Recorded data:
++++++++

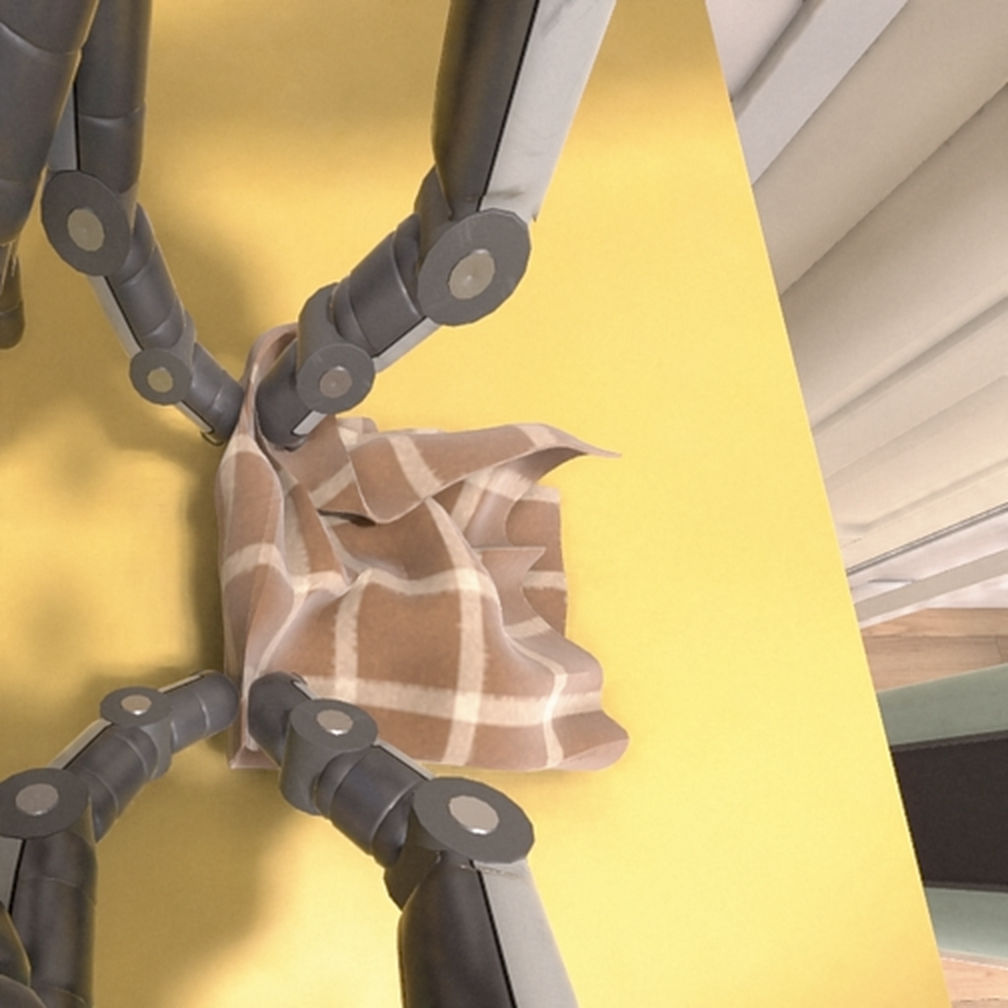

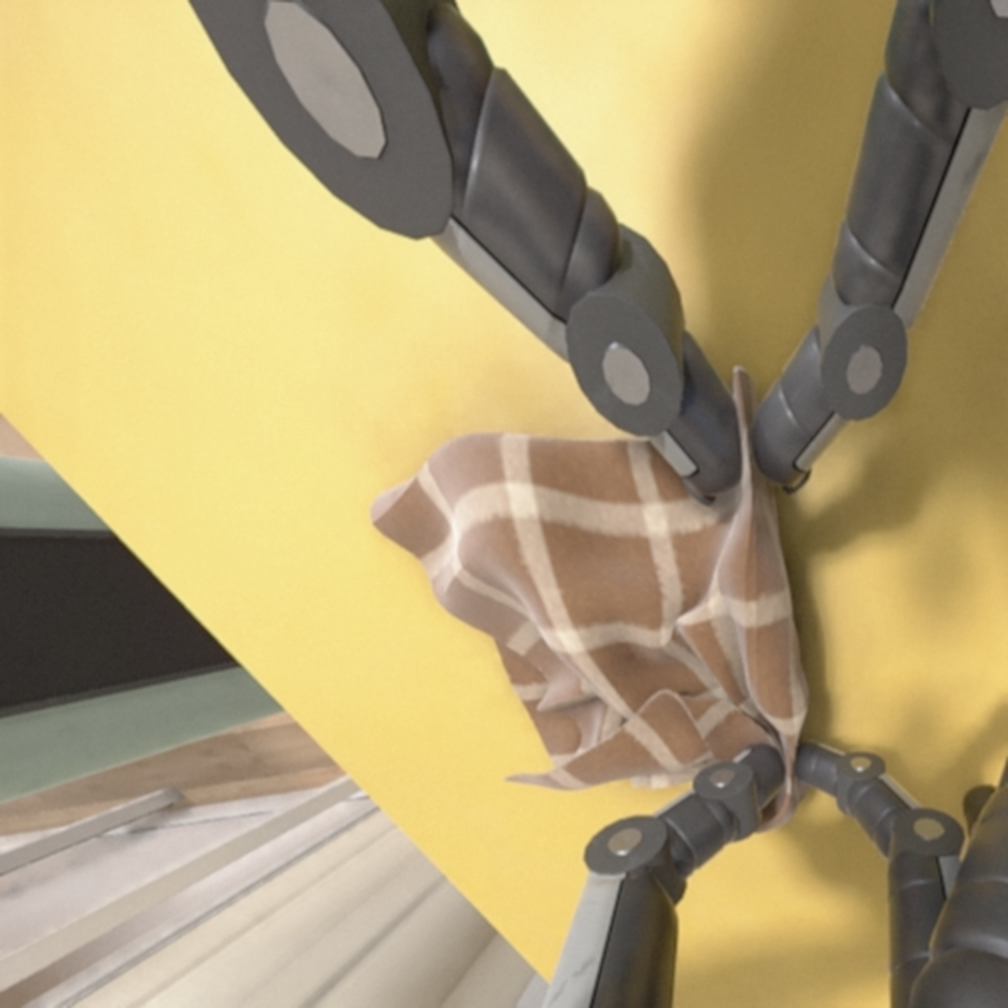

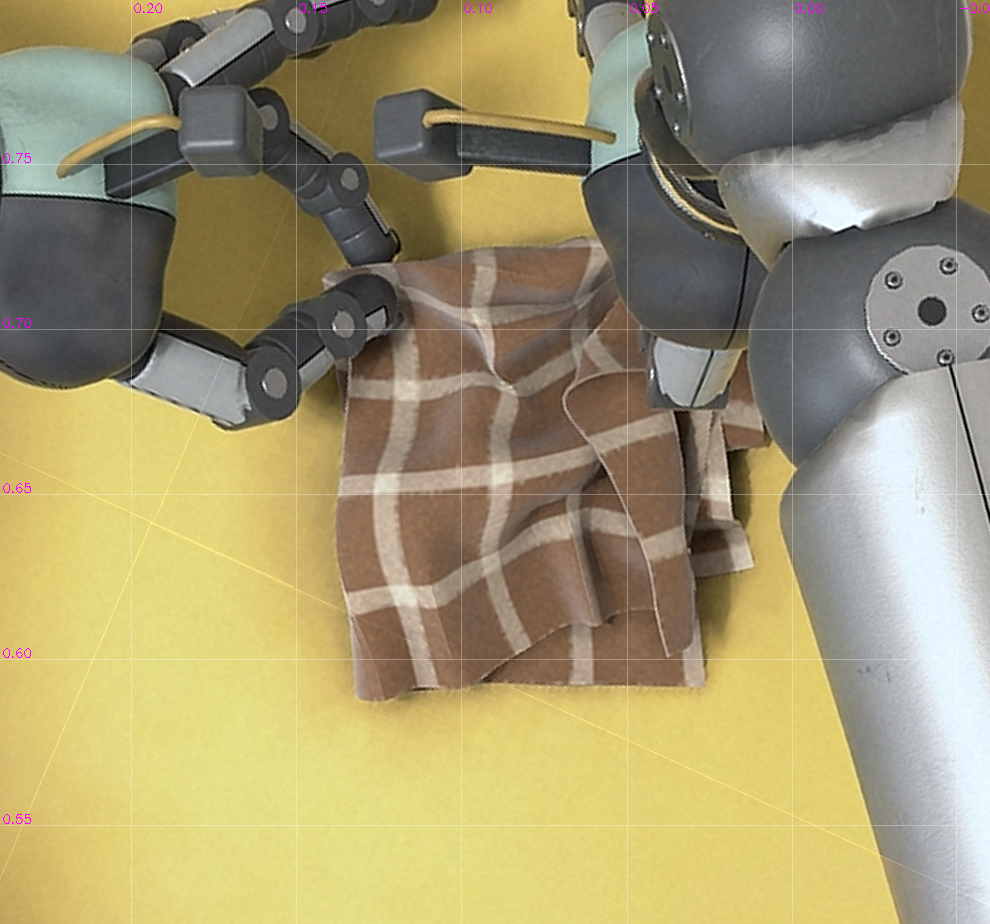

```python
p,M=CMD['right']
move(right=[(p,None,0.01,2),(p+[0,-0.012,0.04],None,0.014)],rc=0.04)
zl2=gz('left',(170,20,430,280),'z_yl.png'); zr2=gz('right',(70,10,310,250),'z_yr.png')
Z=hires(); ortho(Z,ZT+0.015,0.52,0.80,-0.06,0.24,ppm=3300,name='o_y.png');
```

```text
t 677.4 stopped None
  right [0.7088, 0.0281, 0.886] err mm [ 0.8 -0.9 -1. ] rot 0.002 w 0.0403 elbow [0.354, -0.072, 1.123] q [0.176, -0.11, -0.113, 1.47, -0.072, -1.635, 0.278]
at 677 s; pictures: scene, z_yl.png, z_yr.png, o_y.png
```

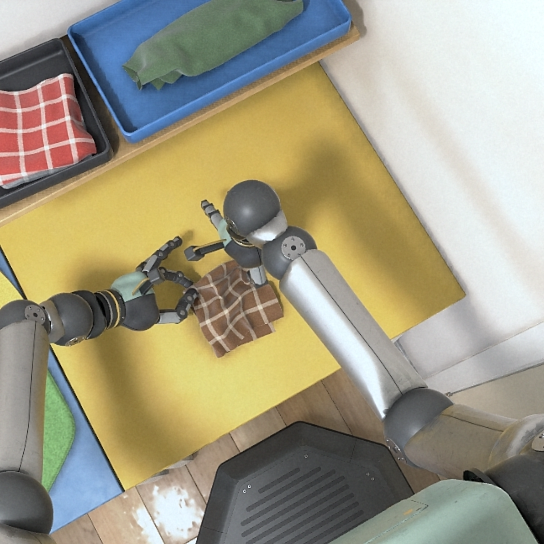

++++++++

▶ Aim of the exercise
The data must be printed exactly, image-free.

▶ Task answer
```python
p,M=CMD['right']
move(right=[(p,None,0.01,2),(p+[0,-0.012,0.04],None,0.014)],rc=0.04)
zl2=gz('left',(170,20,430,280),'z_yl.png'); zr2=gz('right',(70,10,310,250),'z_yr.png')
Z=hires(); ortho(Z,ZT+0.015,0.52,0.80,-0.06,0.24,ppm=3300,name='o_y.png');
```

```text
t 677.4 stopped None
  right [0.7088, 0.0281, 0.886] err mm [ 0.8 -0.9 -1. ] rot 0.002 w 0.0403 elbow [0.354, -0.072, 1.123] q [0.176, -0.11, -0.113, 1.47, -0.072, -1.635, 0.278]
at 677 s; pictures: scene, z_yl.png, z_yr.png, o_y.png
```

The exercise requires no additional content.